Judge: Laura A. Seigle, Case: 20STCV13372, Date: 2022-12-30 Tentative Ruling
Case Number: 20STCV13372 Hearing Date: December 30, 2022 Dept: 15
[TENTATIVE] ORDER RE MOTIONS TO COMPEL FURTHER
RESPONSES
I. Motion
to Compel Further Responses to Requests for Production
Plaintiffs
seek an order compelling The Scotts Company LLC to serve further responses to
the first set of requests for production.
The court rules as follows:
No.
14: This request seeks all
annual reports from 1960 to 2001.
Plaintiffs state they needs the information to identify officers,
directors and managing agents of Defendant.

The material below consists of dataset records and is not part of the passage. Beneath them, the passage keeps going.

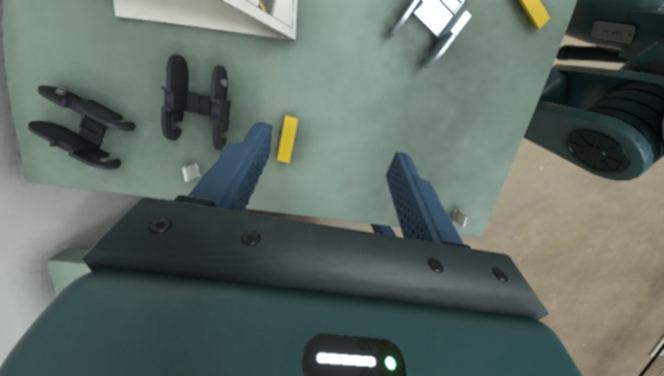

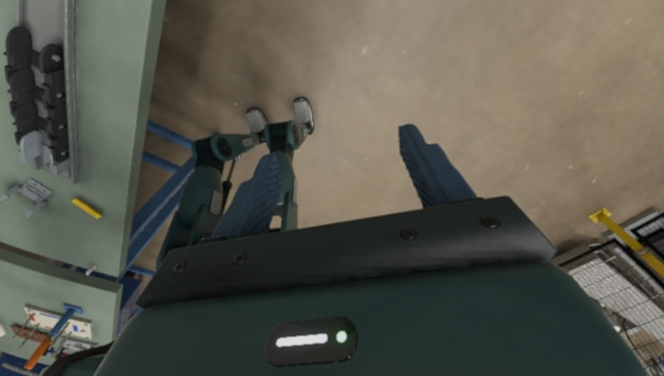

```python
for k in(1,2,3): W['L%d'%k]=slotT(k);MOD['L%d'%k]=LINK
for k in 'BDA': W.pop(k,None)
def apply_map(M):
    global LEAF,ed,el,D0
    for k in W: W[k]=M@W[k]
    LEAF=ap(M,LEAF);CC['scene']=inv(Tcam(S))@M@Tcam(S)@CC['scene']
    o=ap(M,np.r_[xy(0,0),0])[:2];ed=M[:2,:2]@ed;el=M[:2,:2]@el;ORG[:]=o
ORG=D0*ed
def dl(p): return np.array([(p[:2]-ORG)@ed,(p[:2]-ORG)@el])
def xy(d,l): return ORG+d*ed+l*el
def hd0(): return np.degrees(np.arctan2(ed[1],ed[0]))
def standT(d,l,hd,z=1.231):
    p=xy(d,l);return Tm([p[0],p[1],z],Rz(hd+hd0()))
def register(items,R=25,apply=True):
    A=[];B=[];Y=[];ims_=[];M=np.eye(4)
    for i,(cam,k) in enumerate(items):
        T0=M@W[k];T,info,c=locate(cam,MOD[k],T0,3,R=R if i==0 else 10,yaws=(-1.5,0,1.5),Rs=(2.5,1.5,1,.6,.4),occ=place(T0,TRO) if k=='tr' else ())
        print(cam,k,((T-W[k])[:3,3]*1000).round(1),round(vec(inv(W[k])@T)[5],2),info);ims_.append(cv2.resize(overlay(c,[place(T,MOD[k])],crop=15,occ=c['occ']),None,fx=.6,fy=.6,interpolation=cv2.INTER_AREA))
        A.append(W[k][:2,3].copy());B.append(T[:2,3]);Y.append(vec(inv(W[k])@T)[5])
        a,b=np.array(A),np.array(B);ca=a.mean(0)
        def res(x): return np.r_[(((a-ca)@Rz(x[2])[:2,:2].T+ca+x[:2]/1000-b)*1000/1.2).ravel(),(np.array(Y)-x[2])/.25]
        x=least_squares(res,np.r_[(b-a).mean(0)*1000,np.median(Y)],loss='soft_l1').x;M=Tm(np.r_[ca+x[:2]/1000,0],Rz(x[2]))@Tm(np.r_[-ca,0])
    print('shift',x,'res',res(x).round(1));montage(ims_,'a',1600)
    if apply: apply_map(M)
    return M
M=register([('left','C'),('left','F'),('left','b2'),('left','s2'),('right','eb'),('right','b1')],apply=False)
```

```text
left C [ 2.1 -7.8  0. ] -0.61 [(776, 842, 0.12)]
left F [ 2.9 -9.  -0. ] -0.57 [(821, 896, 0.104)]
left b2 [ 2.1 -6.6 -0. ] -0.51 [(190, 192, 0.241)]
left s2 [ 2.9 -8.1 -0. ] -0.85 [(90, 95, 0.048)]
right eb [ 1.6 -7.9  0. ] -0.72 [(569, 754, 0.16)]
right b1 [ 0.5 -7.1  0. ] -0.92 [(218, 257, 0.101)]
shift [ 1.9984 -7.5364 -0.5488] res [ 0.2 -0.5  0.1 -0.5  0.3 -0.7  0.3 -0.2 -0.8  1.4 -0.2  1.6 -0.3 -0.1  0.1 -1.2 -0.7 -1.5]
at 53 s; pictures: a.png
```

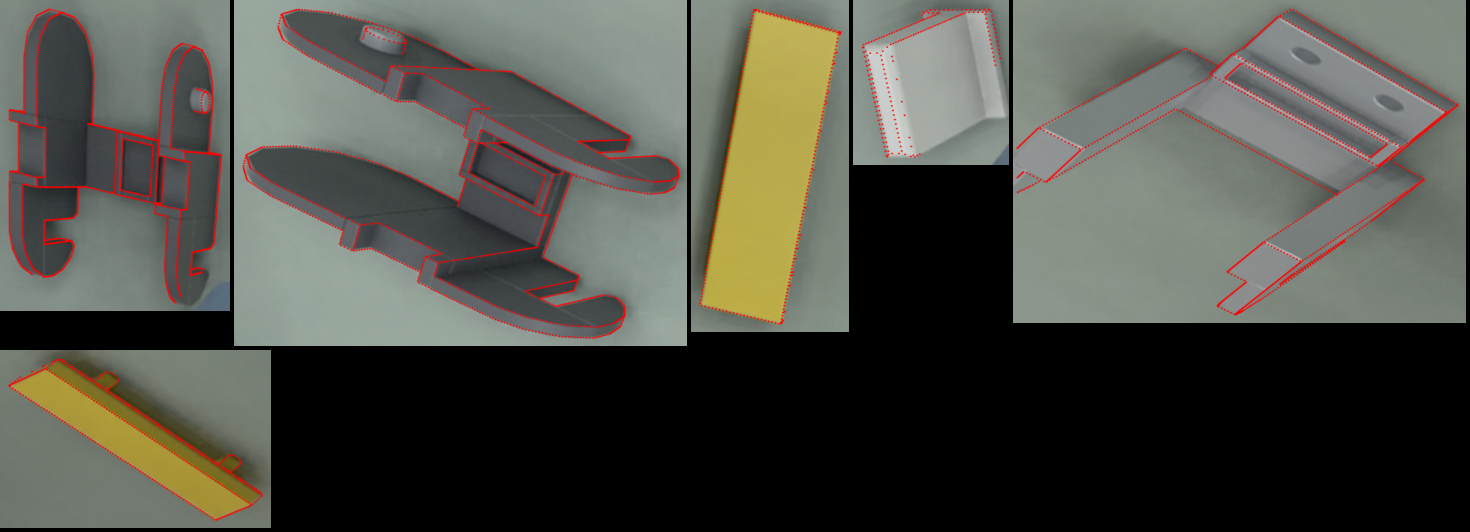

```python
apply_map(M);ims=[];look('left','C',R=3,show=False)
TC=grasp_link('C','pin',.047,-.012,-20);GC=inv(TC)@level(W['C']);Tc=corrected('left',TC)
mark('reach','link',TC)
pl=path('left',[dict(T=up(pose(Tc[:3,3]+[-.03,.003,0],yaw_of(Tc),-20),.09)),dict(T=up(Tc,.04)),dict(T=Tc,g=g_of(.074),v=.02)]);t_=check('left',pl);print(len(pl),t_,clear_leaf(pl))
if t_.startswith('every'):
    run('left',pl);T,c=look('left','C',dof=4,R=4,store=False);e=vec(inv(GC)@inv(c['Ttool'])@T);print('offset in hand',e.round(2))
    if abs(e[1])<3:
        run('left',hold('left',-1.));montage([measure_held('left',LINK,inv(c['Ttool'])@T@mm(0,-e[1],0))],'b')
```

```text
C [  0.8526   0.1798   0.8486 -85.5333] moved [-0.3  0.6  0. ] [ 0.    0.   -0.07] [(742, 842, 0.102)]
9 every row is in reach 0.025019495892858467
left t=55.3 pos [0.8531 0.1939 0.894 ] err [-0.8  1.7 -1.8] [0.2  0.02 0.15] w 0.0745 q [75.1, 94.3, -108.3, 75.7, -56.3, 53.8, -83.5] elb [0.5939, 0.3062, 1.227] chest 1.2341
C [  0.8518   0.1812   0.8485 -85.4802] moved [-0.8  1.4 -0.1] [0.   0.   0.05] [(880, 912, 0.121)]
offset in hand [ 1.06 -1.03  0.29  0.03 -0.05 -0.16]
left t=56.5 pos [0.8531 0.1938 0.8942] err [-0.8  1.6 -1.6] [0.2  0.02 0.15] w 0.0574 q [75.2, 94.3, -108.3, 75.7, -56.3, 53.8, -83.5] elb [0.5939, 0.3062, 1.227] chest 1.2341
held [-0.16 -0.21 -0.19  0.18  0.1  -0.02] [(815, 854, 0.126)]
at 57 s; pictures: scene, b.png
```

Defendant objects the request is overbroad and burdensome, that only the
parent of The Scotts Company (not a party in this case) files annual reports,
the predecessor to the parent company become a public entity in 1992 and did
not start filing annual reports until that time, and there is no central
repository for annual reports.
The
motion is denied. If this request seeks
annual reports from Defendant, Defendant showed that no such documents
exist. If this request seeks annual
reports from the parent company, Plaintiffs have not shown the need to identify
the officers, directors, and managing agents of Defendant outweighs the burden
of a non-party finding and producing the documents, especially because the
annual reports of the parent company are publicly available and because the
identities of the officers and directors can be obtained via an
interrogatory. See below regarding
interrogatories.
No.
15: This request seeks all
meeting minutes from board meetings where asbestos contamination in vermiculite
was discussed. Defendant objects this
request is overbroad and unlimited as to time, and that there is no central
repository of such documents.
The
motion is denied. This request is overbroad
in not being limited to any time period, and Defendant has shown with evidence
the burden of searching for all the minutes throughout time.
Nos.
16, 17: These requests seek corporate
minutes and executive meeting minutes for any meeting where asbestos
contamination in vermiculite was discussed.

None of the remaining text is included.